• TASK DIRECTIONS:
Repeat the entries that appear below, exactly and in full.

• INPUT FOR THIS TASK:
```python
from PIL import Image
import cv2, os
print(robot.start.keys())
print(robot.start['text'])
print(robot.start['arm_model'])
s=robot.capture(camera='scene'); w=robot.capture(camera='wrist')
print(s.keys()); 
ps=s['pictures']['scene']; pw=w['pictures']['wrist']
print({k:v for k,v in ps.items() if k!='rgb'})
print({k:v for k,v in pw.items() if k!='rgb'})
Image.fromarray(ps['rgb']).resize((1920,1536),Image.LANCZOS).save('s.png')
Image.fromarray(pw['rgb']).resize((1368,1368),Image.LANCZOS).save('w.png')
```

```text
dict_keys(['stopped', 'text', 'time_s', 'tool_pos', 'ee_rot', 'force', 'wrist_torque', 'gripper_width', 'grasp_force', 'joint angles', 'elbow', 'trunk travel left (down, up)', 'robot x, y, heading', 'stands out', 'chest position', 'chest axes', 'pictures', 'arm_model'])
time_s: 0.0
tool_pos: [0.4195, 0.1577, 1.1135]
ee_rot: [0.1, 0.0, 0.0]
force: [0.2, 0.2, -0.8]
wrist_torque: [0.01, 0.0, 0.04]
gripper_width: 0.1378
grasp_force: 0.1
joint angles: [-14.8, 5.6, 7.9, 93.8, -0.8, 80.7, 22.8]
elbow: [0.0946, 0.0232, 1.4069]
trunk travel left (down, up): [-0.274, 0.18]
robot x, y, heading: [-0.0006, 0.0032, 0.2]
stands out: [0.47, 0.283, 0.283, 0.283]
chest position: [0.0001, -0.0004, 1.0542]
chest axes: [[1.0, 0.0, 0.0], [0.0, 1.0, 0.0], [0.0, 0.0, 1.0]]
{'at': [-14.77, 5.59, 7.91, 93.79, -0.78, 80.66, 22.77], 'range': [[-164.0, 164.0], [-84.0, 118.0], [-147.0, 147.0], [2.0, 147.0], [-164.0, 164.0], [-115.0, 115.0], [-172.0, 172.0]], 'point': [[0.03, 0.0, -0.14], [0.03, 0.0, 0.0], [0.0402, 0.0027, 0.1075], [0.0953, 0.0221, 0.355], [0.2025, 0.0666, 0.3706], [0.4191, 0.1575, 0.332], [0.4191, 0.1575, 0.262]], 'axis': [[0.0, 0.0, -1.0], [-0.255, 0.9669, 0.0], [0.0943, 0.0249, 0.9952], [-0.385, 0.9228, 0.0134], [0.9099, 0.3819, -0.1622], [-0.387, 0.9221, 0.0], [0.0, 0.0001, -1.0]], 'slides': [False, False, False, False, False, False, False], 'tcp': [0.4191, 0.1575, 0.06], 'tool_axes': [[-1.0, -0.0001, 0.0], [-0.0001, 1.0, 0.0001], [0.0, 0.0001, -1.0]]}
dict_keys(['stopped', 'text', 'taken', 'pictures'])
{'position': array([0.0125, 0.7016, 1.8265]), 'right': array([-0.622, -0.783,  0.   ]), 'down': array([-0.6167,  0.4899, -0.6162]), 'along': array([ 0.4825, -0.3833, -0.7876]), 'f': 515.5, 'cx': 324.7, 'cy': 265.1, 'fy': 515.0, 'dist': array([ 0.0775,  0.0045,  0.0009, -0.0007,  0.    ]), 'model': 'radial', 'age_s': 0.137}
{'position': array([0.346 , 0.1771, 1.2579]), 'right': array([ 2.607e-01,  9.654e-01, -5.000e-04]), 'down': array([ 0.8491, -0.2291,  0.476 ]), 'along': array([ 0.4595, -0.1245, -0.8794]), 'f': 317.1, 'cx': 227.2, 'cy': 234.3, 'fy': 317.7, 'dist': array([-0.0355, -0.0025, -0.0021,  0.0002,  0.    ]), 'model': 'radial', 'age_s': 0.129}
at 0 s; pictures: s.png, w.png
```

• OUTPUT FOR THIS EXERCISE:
```python
from PIL import Image
import cv2, os
print(robot.start.keys())
print(robot.start['text'])
print(robot.start['arm_model'])
s=robot.capture(camera='scene'); w=robot.capture(camera='wrist')
print(s.keys()); 
ps=s['pictures']['scene']; pw=w['pictures']['wrist']
print({k:v for k,v in ps.items() if k!='rgb'})
print({k:v for k,v in pw.items() if k!='rgb'})
Image.fromarray(ps['rgb']).resize((1920,1536),Image.LANCZOS).save('s.png')
Image.fromarray(pw['rgb']).resize((1368,1368),Image.LANCZOS).save('w.png')
```

```text
dict_keys(['stopped', 'text', 'time_s', 'tool_pos', 'ee_rot', 'force', 'wrist_torque', 'gripper_width', 'grasp_force', 'joint angles', 'elbow', 'trunk travel left (down, up)', 'robot x, y, heading', 'stands out', 'chest position', 'chest axes', 'pictures', 'arm_model'])
time_s: 0.0
tool_pos: [0.4195, 0.1577, 1.1135]
ee_rot: [0.1, 0.0, 0.0]
force: [0.2, 0.2, -0.8]
wrist_torque: [0.01, 0.0, 0.04]
gripper_width: 0.1378
grasp_force: 0.1
joint angles: [-14.8, 5.6, 7.9, 93.8, -0.8, 80.7, 22.8]
elbow: [0.0946, 0.0232, 1.4069]
trunk travel left (down, up): [-0.274, 0.18]
robot x, y, heading: [-0.0006, 0.0032, 0.2]
stands out: [0.47, 0.283, 0.283, 0.283]
chest position: [0.0001, -0.0004, 1.0542]
chest axes: [[1.0, 0.0, 0.0], [0.0, 1.0, 0.0], [0.0, 0.0, 1.0]]
{'at': [-14.77, 5.59, 7.91, 93.79, -0.78, 80.66, 22.77], 'range': [[-164.0, 164.0], [-84.0, 118.0], [-147.0, 147.0], [2.0, 147.0], [-164.0, 164.0], [-115.0, 115.0], [-172.0, 172.0]], 'point': [[0.03, 0.0, -0.14], [0.03, 0.0, 0.0], [0.0402, 0.0027, 0.1075], [0.0953, 0.0221, 0.355], [0.2025, 0.0666, 0.3706], [0.4191, 0.1575, 0.332], [0.4191, 0.1575, 0.262]], 'axis': [[0.0, 0.0, -1.0], [-0.255, 0.9669, 0.0], [0.0943, 0.0249, 0.9952], [-0.385, 0.9228, 0.0134], [0.9099, 0.3819, -0.1622], [-0.387, 0.9221, 0.0], [0.0, 0.0001, -1.0]], 'slides': [False, False, False, False, False, False, False], 'tcp': [0.4191, 0.1575, 0.06], 'tool_axes': [[-1.0, -0.0001, 0.0], [-0.0001, 1.0, 0.0001], [0.0, 0.0001, -1.0]]}
dict_keys(['stopped', 'text', 'taken', 'pictures'])
{'position': array([0.0125, 0.7016, 1.8265]), 'right': array([-0.622, -0.783,  0.   ]), 'down': array([-0.6167,  0.4899, -0.6162]), 'along': array([ 0.4825, -0.3833, -0.7876]), 'f': 515.5, 'cx': 324.7, 'cy': 265.1, 'fy': 515.0, 'dist': array([ 0.0775,  0.0045,  0.0009, -0.0007,  0.    ]), 'model': 'radial', 'age_s': 0.137}
{'position': array([0.346 , 0.1771, 1.2579]), 'right': array([ 2.607e-01,  9.654e-01, -5.000e-04]), 'down': array([ 0.8491, -0.2291,  0.476 ]), 'along': array([ 0.4595, -0.1245, -0.8794]), 'f': 317.1, 'cx': 227.2, 'cy': 234.3, 'fy': 317.7, 'dist': array([-0.0355, -0.0025, -0.0021,  0.0002,  0.    ]), 'model': 'radial', 'age_s': 0.129}
at 0 s; pictures: s.png, w.png
```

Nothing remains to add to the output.